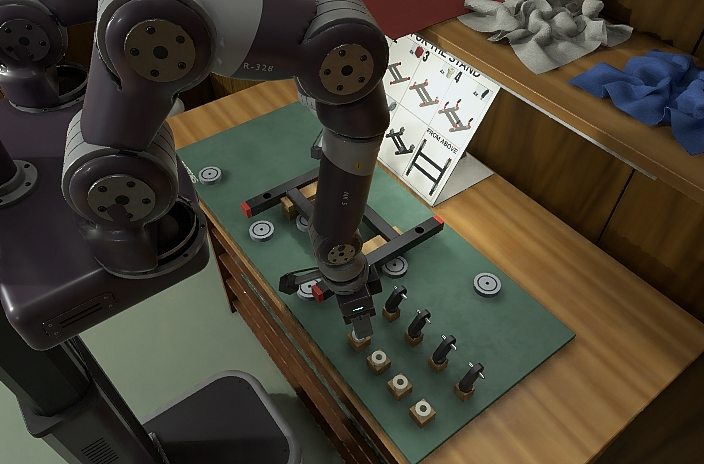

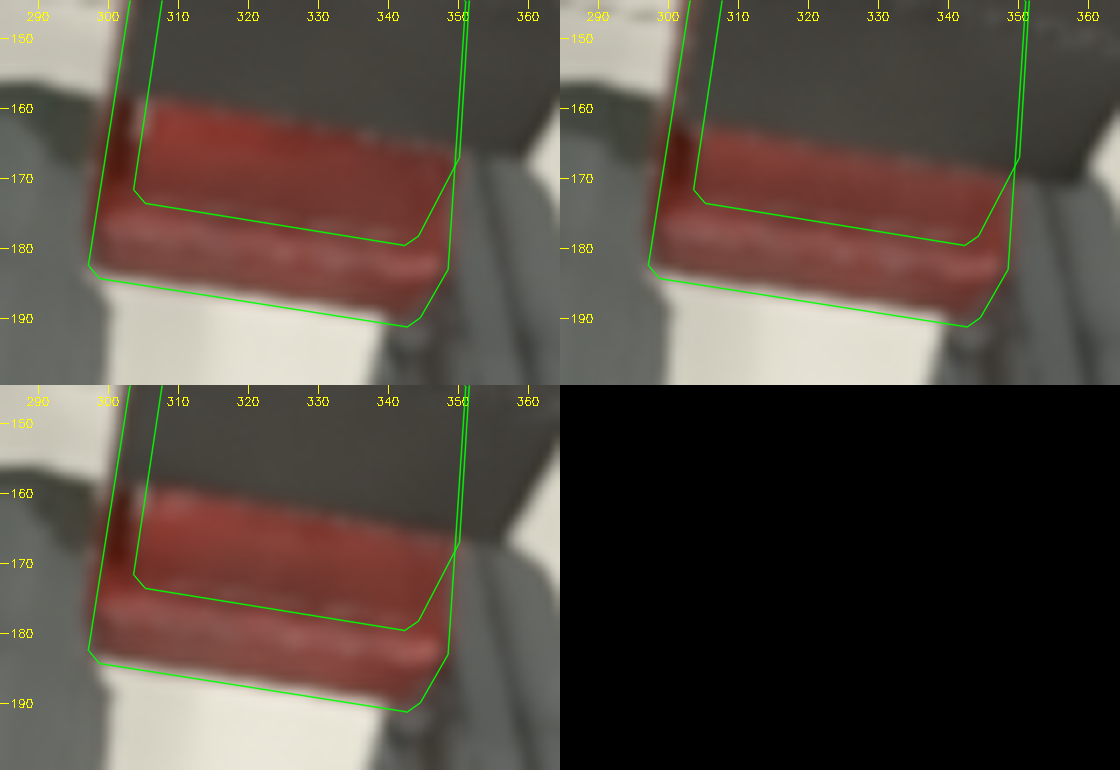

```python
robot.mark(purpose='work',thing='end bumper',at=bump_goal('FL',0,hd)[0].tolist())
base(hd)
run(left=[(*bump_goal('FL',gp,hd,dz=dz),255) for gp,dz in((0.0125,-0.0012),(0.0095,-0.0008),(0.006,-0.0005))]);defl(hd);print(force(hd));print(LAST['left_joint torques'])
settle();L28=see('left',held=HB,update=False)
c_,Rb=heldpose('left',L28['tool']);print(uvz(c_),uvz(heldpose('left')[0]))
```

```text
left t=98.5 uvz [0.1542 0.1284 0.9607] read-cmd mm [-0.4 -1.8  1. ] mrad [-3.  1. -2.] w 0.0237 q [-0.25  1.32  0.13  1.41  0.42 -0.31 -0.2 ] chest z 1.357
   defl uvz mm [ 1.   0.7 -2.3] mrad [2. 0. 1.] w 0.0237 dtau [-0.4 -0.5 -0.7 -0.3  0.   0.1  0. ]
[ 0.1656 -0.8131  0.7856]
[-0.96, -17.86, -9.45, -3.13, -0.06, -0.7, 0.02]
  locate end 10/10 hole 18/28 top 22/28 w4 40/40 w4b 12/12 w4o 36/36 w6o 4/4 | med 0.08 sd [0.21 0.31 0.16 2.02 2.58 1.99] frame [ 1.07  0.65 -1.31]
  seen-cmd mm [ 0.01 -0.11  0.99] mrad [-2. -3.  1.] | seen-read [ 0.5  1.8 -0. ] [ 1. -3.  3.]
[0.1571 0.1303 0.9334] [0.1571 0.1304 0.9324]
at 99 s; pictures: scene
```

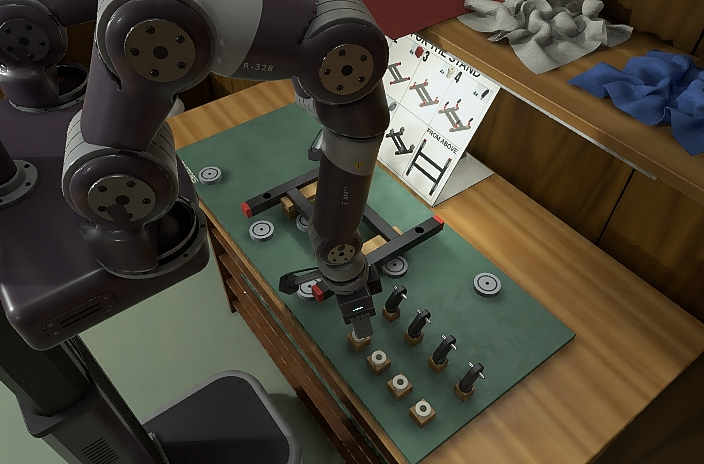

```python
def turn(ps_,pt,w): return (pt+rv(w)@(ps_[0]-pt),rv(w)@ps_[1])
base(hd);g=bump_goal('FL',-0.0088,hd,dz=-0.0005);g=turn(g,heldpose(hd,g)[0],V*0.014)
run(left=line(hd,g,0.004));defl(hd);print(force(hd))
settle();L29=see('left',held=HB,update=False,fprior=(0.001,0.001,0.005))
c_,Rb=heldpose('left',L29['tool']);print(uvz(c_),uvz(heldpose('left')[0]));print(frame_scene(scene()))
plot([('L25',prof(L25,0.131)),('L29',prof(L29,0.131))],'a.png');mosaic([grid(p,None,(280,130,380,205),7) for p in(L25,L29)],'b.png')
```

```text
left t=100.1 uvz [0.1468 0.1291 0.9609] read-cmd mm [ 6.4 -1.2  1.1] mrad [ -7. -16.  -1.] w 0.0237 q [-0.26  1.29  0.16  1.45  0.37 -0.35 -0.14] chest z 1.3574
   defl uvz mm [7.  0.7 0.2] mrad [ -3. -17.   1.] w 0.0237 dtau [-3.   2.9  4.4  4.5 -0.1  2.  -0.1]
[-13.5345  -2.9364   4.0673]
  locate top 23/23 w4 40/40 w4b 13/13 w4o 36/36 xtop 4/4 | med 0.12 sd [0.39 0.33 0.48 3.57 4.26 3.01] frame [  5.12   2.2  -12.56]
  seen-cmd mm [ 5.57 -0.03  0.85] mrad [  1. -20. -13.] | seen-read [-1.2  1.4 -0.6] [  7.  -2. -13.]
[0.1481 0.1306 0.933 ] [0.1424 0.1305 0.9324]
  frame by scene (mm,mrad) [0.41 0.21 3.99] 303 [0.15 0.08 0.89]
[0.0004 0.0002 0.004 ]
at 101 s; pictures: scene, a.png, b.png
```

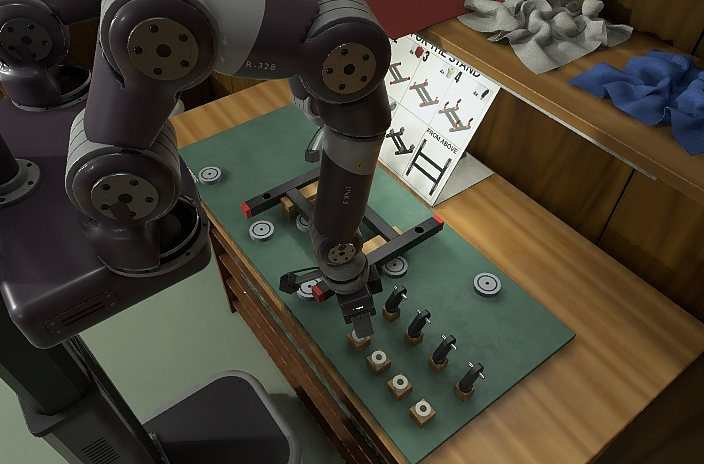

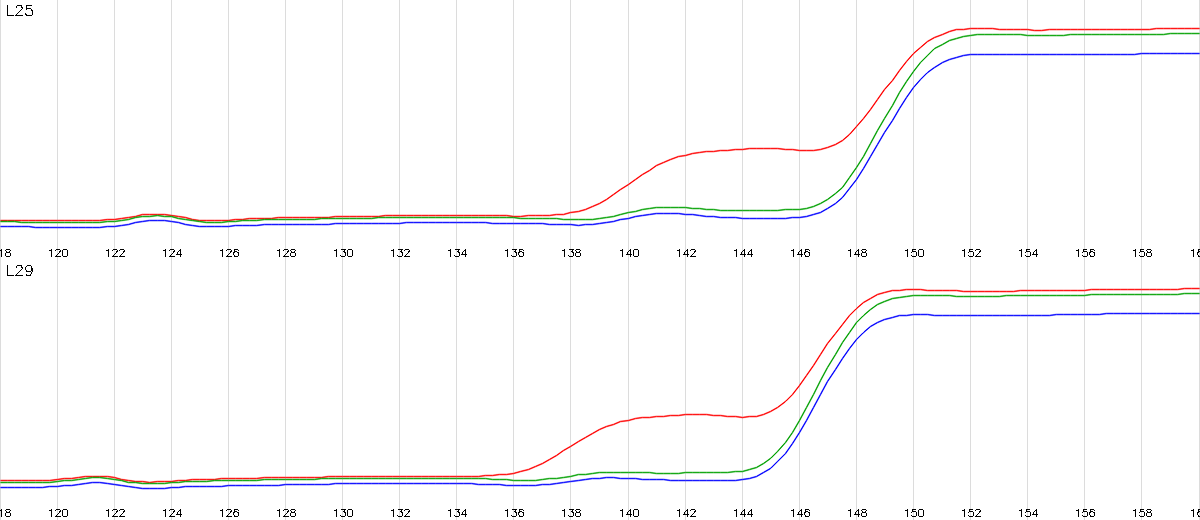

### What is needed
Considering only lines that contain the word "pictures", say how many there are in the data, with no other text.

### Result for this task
2